In June of 2015, SunGard, now part of FIS Global, launched its post-trade derivatives utility, which aims to standardize back and middle office operations and technology, with Barclays as its first customer. According to FIS’ John Avery, it is not about commoditization so much as specialization.
“If we look at the clearing market as an example, firms are really there to provide their balance sheet and client service, and use that as a differentiation tool,” says Avery. “What we don’t see is a need for those same firms to maintain a book of proprietary technology.”
In other words, banks and futures commission merchants should concentrate on differentiation through service, cost, and other customer touch points, and leave standardized, replicated functions in the hands of a vendor. This will allow the bank or FCM to innovate from the business level, and allow the vendor to innovate at the fintech level.
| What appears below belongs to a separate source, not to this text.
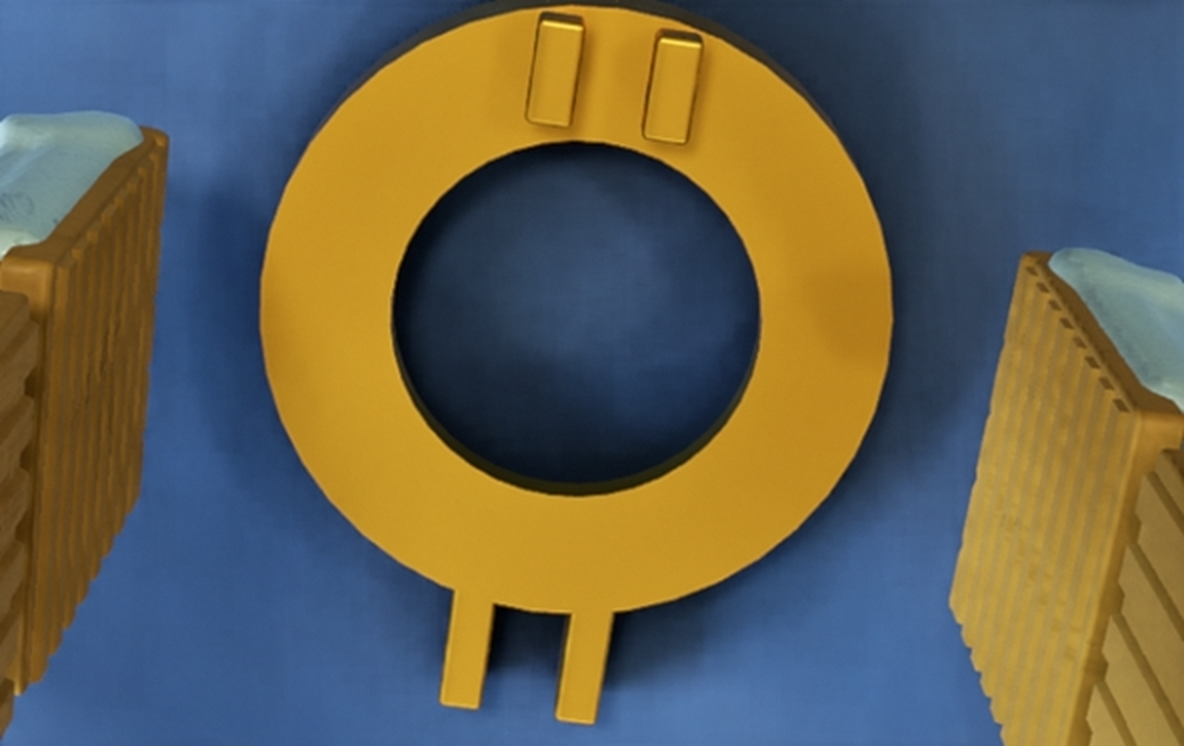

From cybersecurity and mobile payments to blockchain and distributed ledgers, fintech is all the rage these days, but fintech is more than just a buzzword. Fintech is innovation, driving process improvement, driving innovation in a positive feedback loop. Avery sees the derivatives utility as a perfect example of how a fintech offering can be a win-win for vendors and clients.
“The fintech moniker is something that highlights that vendors are a positive force and a positive driver of innovation,” he says.
Once the utility is fully functional, according to Avery, 70-75 percent of the back and middle office operations and technology functions could be steered to the utility, which would drive down costs considerably. He also sees the utility as helping lower the cost of change due to new regulations or changing market dynamics. “It reduces the economic costs, the risks, as well as the time to market.”
It doesn’t get more utilitarian than that.